Décembre et janvier, c’est la saison des orages. Jusque là tout se passait bien, pas trop fort, juste assez pour avoir de l’eau et nous rafraîchir de temps à autre. Jusqu’à samedi 28 décembre…

Au moment de nous coucher, j’ai regardé le radar, trouvant que les éclairs dans le ciel semblaient se rapprocher de chez nous. Effectivement, un orage important arrivait, et à grande vitesse. Ça c’est plutôt une bonne nouvelle dans l’absolu, s’il va vite il ne va pas rester longtemps. La pluie en elle-même n’a pas été très importante, beaucoup de vent, mais rien de grave. Nous sommes allés dormir en communication par radio avec Pablo qui vit au bord de la rivière.

Nous dormions depuis environ une heure quand il nous a appelé avec le talkie pour nous dire « Chicos, se me esta complicando ». Vite, sortir du lit et regarder par la fenêtre. Catastrophe, le parc est sous l’eau, le canal déborde et tout est inondé. Alors que je retiens Daniel d’aller chez Pablo (la dernière fois ils ont fini réfugiés sur le toit), nous allons faire le point devant la maison. La rivière a dû monter d’un mètre. L’eau qui recouvre le parc semble cependant venir du canal, qui passe encore tout juste sous la passerelle.

Pablo nous rejoint, l’eau lèche la terrasse de sa maison, mais heureusement le niveau a cessé de monter.
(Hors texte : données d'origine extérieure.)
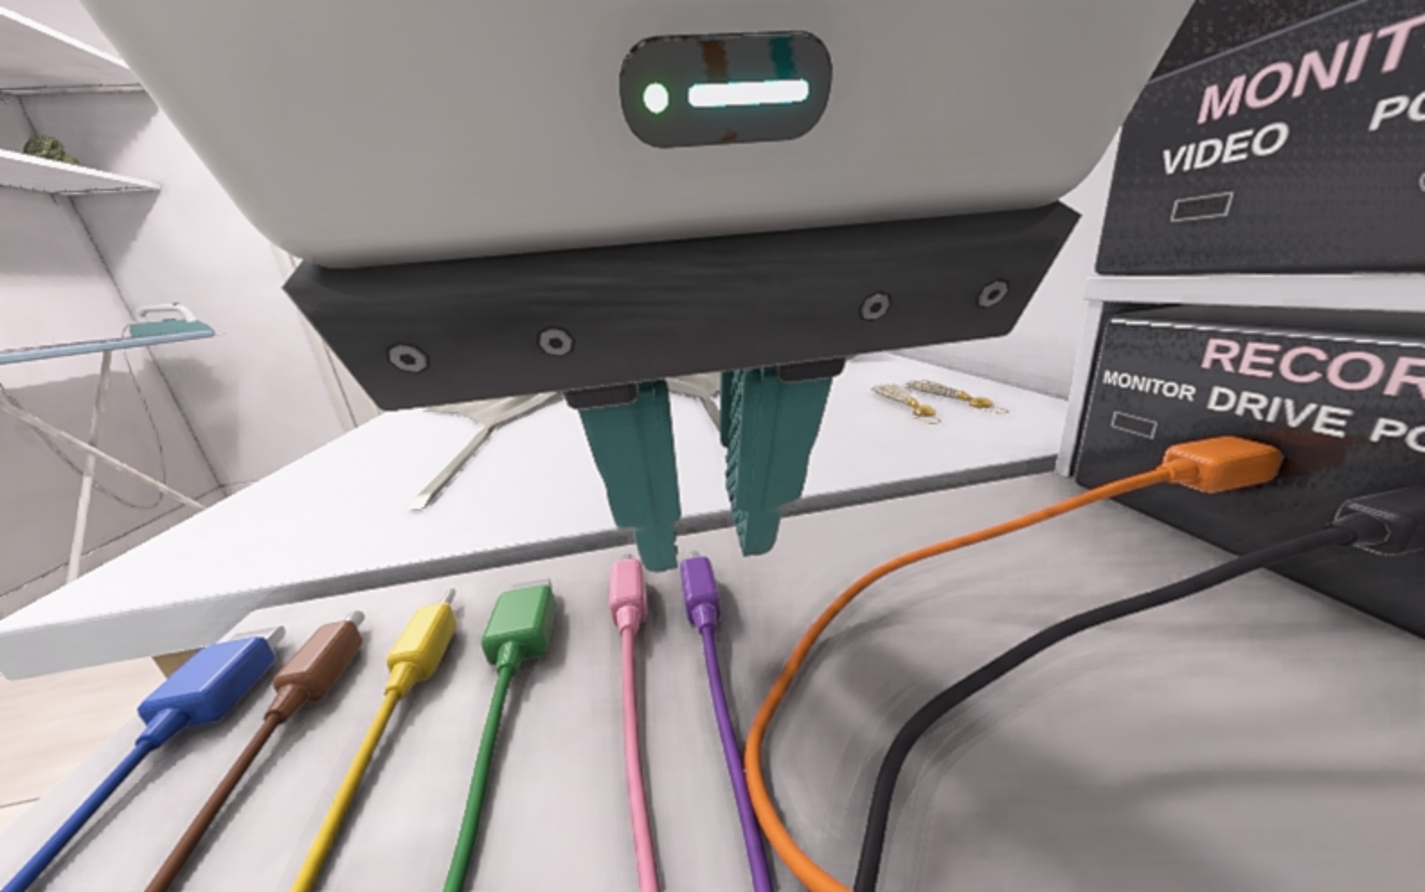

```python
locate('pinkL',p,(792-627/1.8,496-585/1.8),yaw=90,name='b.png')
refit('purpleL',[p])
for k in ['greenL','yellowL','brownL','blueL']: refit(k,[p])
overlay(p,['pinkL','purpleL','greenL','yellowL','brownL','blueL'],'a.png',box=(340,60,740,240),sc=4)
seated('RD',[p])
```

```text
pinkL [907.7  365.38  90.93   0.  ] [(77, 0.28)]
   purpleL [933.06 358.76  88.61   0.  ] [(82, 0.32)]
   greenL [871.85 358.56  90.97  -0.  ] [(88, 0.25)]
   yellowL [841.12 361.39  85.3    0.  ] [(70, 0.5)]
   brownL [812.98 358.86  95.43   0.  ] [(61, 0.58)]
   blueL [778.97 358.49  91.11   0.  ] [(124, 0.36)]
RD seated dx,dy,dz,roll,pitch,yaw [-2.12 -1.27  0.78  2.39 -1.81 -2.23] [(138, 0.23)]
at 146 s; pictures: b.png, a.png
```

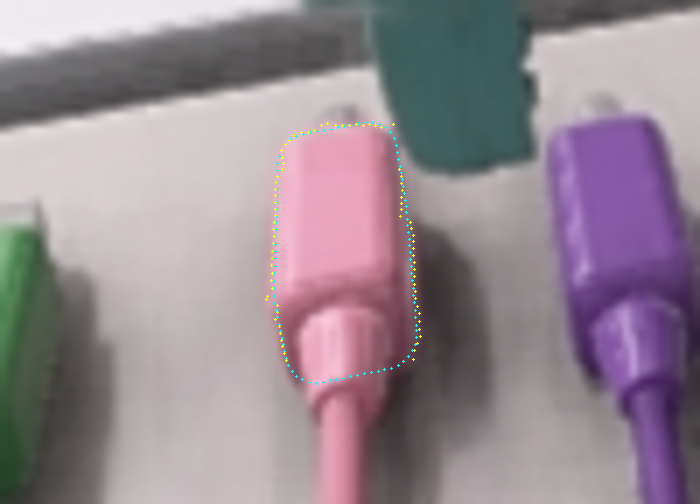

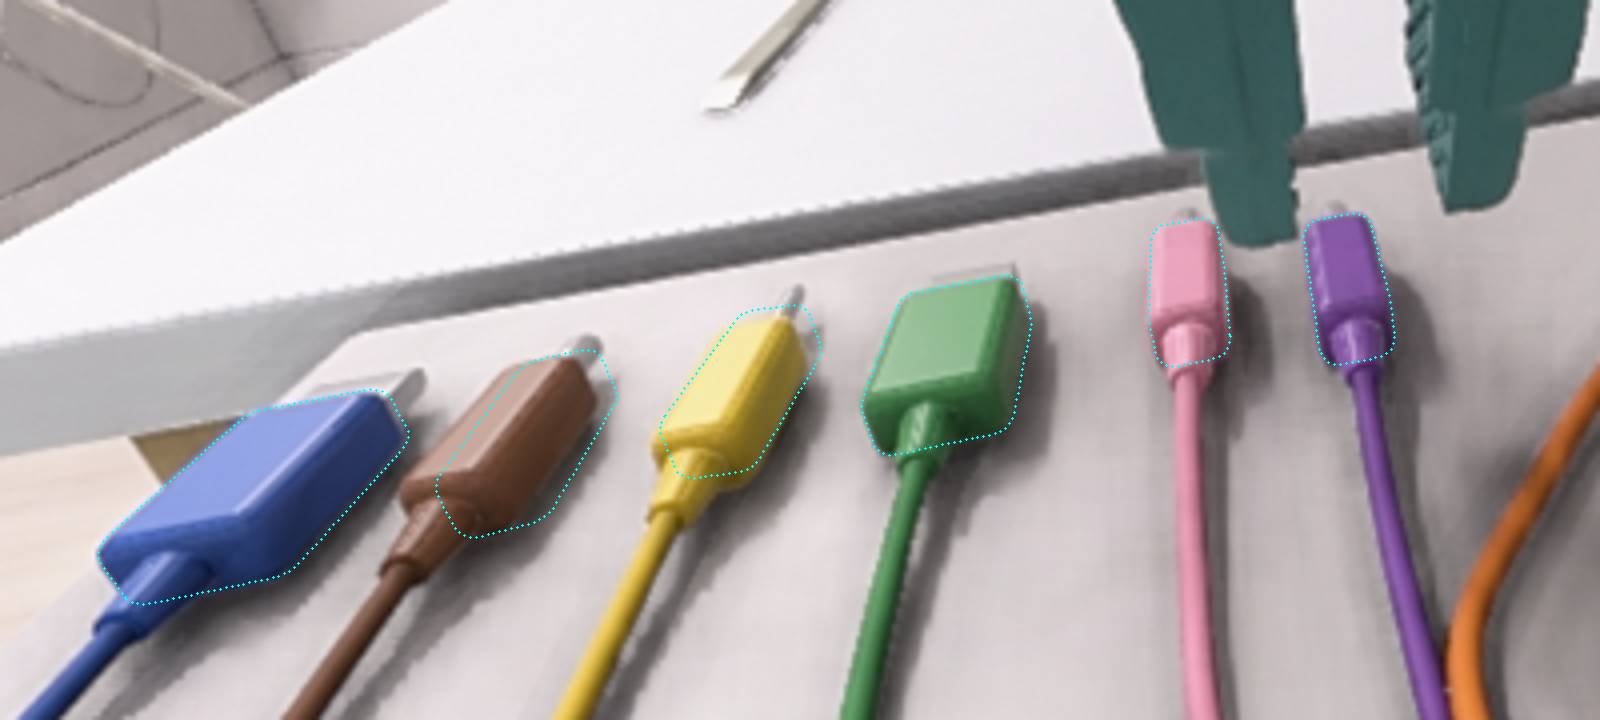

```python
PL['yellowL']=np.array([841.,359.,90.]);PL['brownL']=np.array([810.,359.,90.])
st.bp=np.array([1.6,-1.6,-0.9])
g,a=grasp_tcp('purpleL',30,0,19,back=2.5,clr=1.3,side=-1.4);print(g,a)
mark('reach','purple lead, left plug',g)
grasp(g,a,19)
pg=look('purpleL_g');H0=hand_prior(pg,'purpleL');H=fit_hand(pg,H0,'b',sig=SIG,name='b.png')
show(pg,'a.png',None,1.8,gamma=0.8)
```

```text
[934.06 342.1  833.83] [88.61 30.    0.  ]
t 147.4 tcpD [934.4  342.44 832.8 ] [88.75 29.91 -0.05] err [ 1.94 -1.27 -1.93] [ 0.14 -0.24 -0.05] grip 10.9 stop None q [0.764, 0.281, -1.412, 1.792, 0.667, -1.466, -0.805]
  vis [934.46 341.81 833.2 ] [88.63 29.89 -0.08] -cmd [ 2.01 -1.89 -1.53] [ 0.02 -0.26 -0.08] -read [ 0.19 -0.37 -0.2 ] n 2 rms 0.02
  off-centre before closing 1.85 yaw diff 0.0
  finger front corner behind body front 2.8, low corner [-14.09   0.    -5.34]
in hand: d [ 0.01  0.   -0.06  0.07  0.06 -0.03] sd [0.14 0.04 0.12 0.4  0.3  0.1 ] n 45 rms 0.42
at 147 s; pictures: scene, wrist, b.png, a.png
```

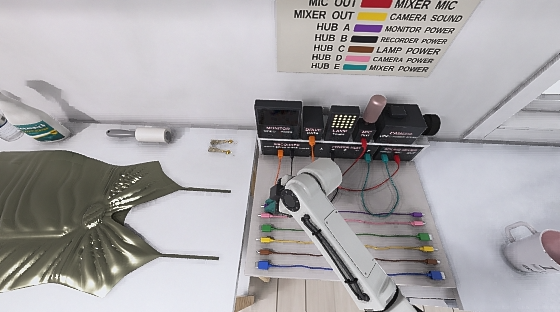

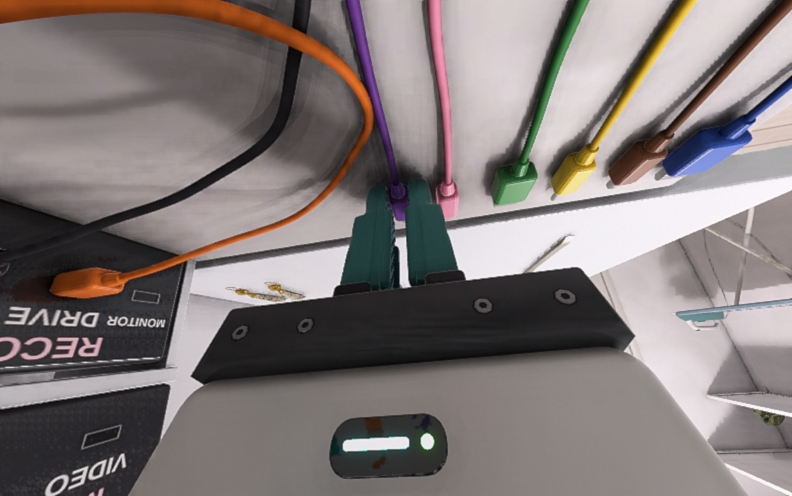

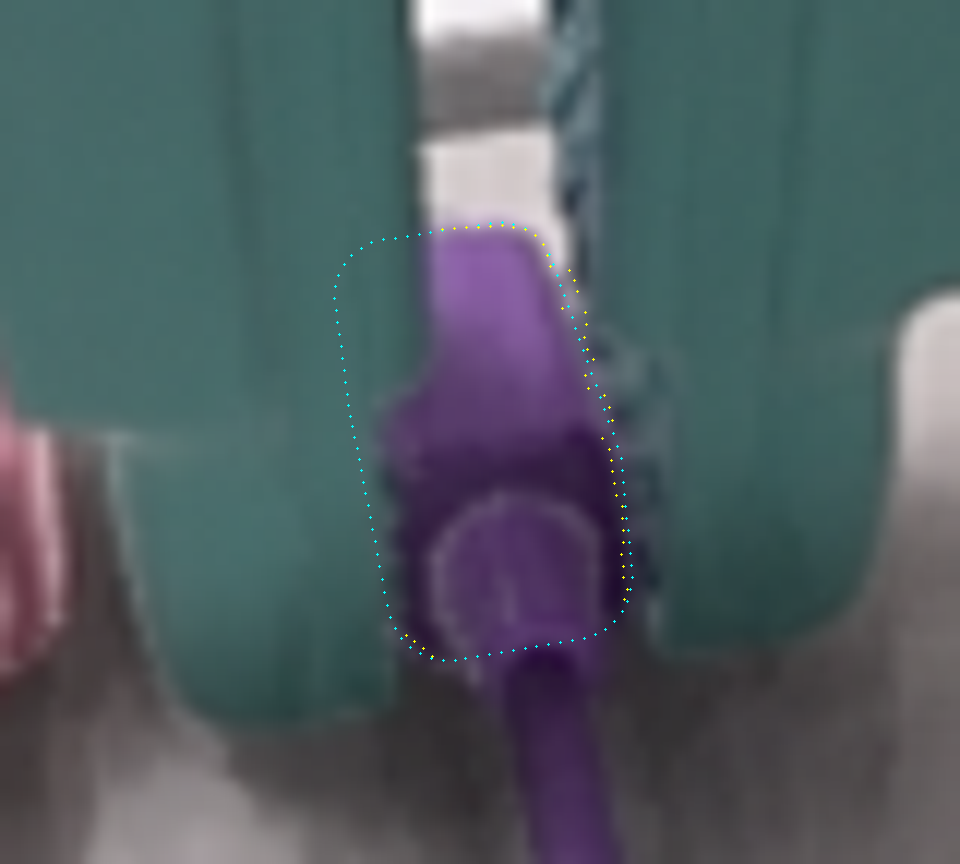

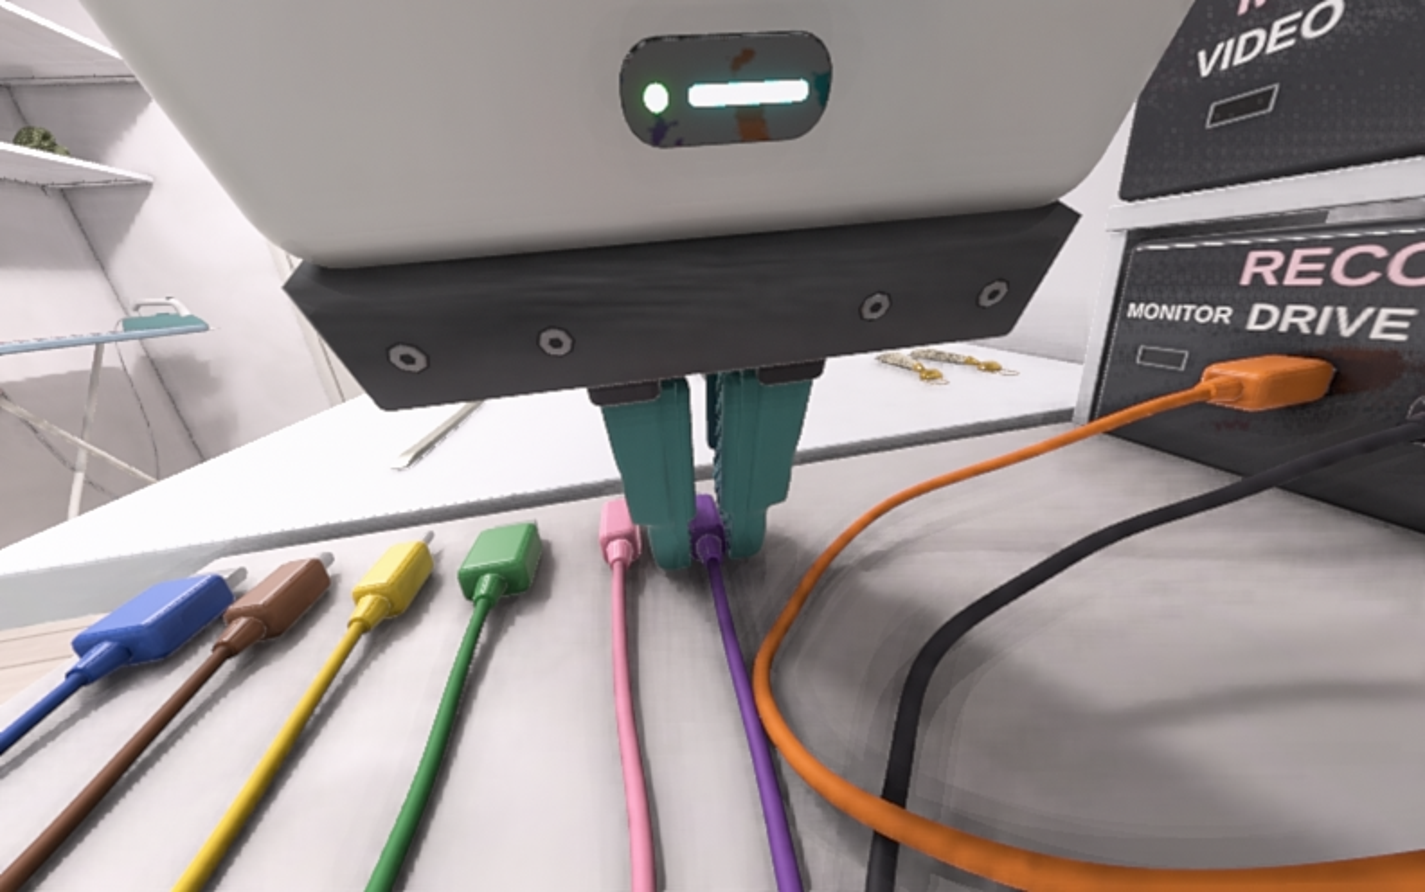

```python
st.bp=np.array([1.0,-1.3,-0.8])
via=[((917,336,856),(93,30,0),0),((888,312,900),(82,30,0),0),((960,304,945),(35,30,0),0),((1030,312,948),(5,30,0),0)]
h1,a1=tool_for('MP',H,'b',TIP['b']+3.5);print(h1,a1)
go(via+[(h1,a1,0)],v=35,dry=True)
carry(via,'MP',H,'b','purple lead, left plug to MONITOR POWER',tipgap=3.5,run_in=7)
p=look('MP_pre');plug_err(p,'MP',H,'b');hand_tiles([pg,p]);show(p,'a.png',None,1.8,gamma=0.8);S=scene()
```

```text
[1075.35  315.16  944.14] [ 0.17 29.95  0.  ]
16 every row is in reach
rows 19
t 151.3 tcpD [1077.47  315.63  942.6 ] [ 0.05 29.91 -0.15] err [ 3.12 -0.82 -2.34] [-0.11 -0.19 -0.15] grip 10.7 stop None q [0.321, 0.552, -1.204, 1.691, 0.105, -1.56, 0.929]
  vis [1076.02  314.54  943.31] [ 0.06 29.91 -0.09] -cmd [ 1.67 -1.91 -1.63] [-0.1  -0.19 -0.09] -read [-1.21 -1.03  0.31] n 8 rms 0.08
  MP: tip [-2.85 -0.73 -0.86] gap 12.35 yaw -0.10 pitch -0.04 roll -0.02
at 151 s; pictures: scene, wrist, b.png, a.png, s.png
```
Nous nous en rendons compte ici aussi, ça baisse doucement, heureusement. Plus de peur que de mal, il ne nous reste qu’à nous mettre au lit et faire le point des dégâts le lendemain.

Deux jours de travail pour tout nettoyer, on s’en sort cette fois-ci à bon compte. Aucun blessé dans la vallée, une tente emportée mais vide, plus de peur que de mal. Et de croiser les doigts à chaque fois qu’on voit apparaître un nuage…Entre le besoin d’eau et la peur de l’inondation, le prix à payer pour vivre au bord de la rivière…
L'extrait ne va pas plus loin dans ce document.